Introduction
I have been playing with my NixOS config for my Framework laptop and noticed that there was a significantly more recent version of the BIOS available. There are some basic instructions for updating the bios using fwupdmgr, firmware update manager client utility, in the nixos-hardware Framework’s readme. Those instruction did not work for me but after some digging I found this thread on the Framework discourse. Of course, if I had looked properly, I could have found the complete instructions on the Framework knowledge base.
What you want to pay extra special attention to is the “Linux/LVFS Beta Testing BIOS” section.
One thing you will notice are these instructions to modify the /etc/fwupd/uefi_capsule.conf
file and include/uncomment a line that says DisableCapsuleUpdateOnDisk=true
.
Thankfully, the Nix community has noticed this and added a fix so we do not have to mess around with configuration files.
It was initially brought up in this PR and a fix was merged in this PR.
With all that said, here was you need to do to update your Framework laptop’s BIOS using NixOS.
Note: I have an 11th Gen Intel Framework laptop.

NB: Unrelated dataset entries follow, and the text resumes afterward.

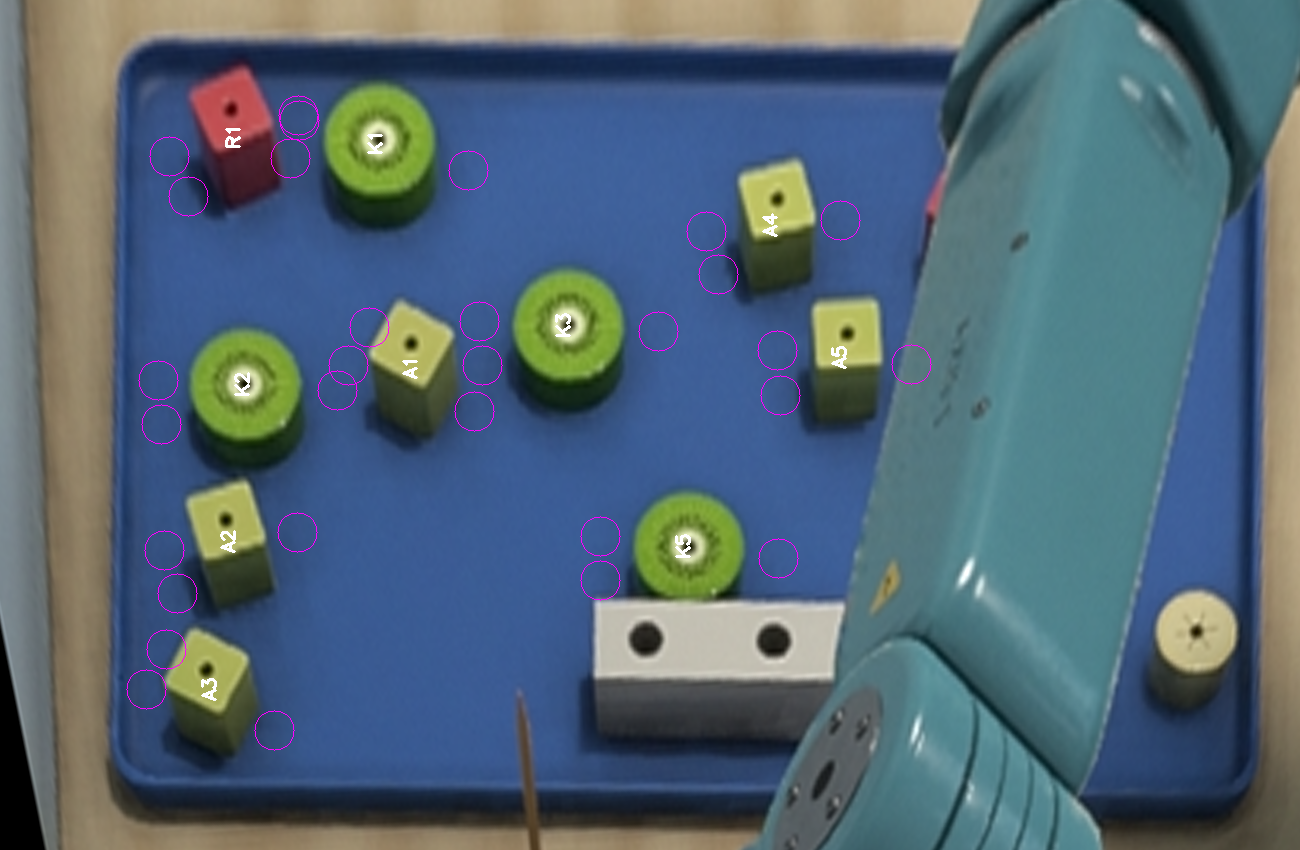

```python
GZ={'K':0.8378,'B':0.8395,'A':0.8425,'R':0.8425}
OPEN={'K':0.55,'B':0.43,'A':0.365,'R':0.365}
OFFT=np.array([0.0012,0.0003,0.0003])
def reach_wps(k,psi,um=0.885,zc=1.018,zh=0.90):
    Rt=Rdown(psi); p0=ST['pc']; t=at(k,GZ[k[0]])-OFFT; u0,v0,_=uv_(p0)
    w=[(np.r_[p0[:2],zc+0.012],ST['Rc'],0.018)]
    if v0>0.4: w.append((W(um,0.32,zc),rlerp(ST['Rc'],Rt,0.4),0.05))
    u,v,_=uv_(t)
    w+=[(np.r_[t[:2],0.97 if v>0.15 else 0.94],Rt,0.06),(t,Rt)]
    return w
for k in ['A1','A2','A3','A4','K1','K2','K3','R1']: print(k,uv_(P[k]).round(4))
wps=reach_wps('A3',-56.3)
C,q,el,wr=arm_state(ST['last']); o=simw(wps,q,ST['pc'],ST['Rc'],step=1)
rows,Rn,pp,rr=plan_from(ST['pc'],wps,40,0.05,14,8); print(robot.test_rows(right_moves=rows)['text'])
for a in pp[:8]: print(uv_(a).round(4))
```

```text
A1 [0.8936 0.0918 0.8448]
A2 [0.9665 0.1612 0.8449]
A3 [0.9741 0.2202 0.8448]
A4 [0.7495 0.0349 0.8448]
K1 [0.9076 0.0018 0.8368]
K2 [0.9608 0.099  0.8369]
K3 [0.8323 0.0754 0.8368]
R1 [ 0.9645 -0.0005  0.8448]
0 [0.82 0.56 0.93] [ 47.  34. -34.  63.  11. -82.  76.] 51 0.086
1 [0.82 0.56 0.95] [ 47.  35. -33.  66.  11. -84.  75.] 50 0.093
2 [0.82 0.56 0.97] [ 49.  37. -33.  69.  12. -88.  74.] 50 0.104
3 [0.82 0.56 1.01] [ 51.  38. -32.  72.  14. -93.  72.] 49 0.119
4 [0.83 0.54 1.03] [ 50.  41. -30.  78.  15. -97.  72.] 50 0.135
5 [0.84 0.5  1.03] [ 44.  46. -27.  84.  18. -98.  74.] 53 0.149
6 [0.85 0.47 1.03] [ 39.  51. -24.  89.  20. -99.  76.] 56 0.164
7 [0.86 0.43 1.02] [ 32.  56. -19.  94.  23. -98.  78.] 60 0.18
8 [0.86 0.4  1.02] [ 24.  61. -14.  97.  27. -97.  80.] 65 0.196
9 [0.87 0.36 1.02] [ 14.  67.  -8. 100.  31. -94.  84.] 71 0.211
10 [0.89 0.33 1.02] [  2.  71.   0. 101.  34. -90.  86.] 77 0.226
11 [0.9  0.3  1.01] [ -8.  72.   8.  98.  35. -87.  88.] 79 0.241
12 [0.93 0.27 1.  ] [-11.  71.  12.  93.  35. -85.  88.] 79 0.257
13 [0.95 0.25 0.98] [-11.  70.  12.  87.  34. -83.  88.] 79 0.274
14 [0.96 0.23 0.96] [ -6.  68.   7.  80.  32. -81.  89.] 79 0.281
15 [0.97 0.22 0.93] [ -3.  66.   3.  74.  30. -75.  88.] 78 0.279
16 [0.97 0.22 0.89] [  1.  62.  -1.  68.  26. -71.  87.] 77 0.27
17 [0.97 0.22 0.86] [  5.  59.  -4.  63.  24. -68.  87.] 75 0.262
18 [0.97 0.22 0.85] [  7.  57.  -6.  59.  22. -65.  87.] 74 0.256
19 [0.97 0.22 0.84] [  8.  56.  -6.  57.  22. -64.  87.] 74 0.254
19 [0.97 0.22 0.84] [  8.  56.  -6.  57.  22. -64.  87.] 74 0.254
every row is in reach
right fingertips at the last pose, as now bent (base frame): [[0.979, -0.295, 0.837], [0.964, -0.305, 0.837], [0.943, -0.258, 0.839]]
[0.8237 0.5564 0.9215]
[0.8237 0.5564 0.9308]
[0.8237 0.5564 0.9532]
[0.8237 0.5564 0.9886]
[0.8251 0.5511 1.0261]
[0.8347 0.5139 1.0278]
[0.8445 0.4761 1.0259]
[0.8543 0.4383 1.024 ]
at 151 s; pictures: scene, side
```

The process might be slightly different for another generation and/or architecture.
Instructions
-
Make sure your laptop is plugged in and not running on its battery.
-
Enable
fwupd
viaservices.fwupd.enable = true;
-
Rebuild your system using
nixos-rebuild
. I used theswitch
flag becausefwupd
needs to run after reboot. I cannot say for certain if thetest
will work but better safe than a bricked laptop. -
Add the LVFS testing channgel via
fwupdmgr enable-remote lvfs-testing
-
Then run the following
fwupdmgr refresh fwupdmgr get-updates fwupdmgr update
-
The prompt will recommend that you reboot and you should do so. The system will reboot and
fwupd
will begin updating your BIOS.
Do not worry if it appears to take a while. My system took a few minutes to update, rebooted, showed nothing but a black screen for another minute and then continued with the boot process normally. You got this.